Central banks are not aware of the consequences of the loss of nature

A new report recently presented looks at the feasibility of find a path with respect for nature, even when it comes to finances. The idea is to inform how central banks and financial regulators can take actions that prevent their activities from impacting nature.

In this document, prepared by WWF together with the Sustainable Finance Laboratory (SFL) of the Netherlands underlines the need for central banks and financial regulators to gain an integrated view of climate and nature-related risks, and offers practical solutions to address them.

Nature always counts

COP29, already known as “the Climate Finance Summit”, represents an opportunity to adopt a new collective quantified target that will government funding to alleviate the climate crisispromote adaptation and curb losses and damage in developing countries. Moreover, this summit should be a before and after for financial institutions – both public and private – to make a strong commitment to deploying capital for climate finance.

The risks and consequences of nature loss have important consequences for people, the economy and financial stability. However, the latest SUSREG Tracker 2024, published by the NGO in October, shows that these risks are often underestimated and not considered in an integrated manner alongside climate risks by central banks and financial sector regulators.
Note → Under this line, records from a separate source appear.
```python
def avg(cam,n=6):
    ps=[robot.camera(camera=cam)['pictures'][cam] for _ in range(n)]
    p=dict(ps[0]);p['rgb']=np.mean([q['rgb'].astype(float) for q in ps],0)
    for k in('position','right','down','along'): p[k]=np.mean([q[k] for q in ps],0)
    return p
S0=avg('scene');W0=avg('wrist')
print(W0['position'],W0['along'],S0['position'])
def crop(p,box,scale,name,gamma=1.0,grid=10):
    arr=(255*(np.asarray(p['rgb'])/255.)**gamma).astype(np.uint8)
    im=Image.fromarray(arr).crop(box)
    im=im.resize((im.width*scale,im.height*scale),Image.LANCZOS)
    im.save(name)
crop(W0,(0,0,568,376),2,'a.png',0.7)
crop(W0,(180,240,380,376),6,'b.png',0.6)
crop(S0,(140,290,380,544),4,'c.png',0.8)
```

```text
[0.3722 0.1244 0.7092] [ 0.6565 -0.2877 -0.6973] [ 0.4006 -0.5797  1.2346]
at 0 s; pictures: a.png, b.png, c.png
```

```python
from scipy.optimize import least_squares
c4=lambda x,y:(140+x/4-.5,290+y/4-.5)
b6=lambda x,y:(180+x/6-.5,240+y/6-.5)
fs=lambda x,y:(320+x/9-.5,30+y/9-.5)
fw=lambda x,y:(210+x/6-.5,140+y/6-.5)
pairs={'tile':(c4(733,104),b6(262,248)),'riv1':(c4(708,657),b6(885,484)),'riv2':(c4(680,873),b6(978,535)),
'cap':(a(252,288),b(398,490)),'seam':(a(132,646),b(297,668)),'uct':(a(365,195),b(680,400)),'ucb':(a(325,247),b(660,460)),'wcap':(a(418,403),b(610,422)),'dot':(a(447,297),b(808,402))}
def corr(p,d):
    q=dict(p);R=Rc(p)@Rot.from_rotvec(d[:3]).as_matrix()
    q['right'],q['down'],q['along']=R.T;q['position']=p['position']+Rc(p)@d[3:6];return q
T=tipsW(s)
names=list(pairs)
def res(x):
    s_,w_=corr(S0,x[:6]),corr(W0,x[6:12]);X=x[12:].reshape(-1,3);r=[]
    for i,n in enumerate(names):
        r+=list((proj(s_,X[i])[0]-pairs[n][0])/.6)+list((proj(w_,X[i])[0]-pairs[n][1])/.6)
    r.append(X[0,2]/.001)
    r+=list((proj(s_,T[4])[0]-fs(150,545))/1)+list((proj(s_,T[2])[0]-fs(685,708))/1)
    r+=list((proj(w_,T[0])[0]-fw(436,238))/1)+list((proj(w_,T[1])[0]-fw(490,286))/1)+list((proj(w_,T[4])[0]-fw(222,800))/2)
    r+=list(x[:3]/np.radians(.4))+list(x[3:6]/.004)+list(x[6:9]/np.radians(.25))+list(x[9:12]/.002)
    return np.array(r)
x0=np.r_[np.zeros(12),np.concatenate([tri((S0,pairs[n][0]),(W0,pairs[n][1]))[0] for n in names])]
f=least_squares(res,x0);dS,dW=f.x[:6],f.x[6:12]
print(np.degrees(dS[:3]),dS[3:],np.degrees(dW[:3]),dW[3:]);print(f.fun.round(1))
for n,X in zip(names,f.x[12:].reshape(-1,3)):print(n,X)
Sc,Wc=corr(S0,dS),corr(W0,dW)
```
There is a significant gap between harmful investments – such as direct payments, tax breaks and subsidies that worsen the climate crisis, loss of biodiversity and degradation of ecosystems – estimated at almost $7 trillion per year, and investments in nature-based solutions amount to only $200 billion.

The ‘Finding a Way with Nature’ report goes a step further than diagnosis and provides guidance for taking action. To do this it is based on the premise that central banks and financial supervisors, given their mandate, can adopt policies preventive and proactive approachand making a difference and leading the transition to a net-zero emissions and nature-positive economy, on which global financial stability depends.

The challenge is to get rid of it awareness and involvement in the implementation of policy and concrete actions to manage nature-related risks. The report thus identifies the main challenges and available tools and proposes a short, medium and long-term agenda of solutions. The goal is that over the next five years, central banks and financial regulators will help reverse the course of nature loss that increasingly threatens global financial stability.

Among the measures proposed between now and 2030, the following stand out: adopting an integrated approach to climate and biodiversity, promoting a perspective of precaution and proactivity before it is too late, tackle environmentally harmful activities first -such as fossil fuel extraction, deforestation or pesticides- and demand greater impacts as capital is replenished. Furthermore, the environmental organization encourages these actors to set a good example and publish their transition plans, which draw a direct link between biodiversity loss and climate change.

Loose risks and consequences of nature loss They have important consequences for financial stability, the economy and the population, and can therefore increase the impact of climate change. The worrying thing is that central banks and financial sector regulators now take virtually no account of it.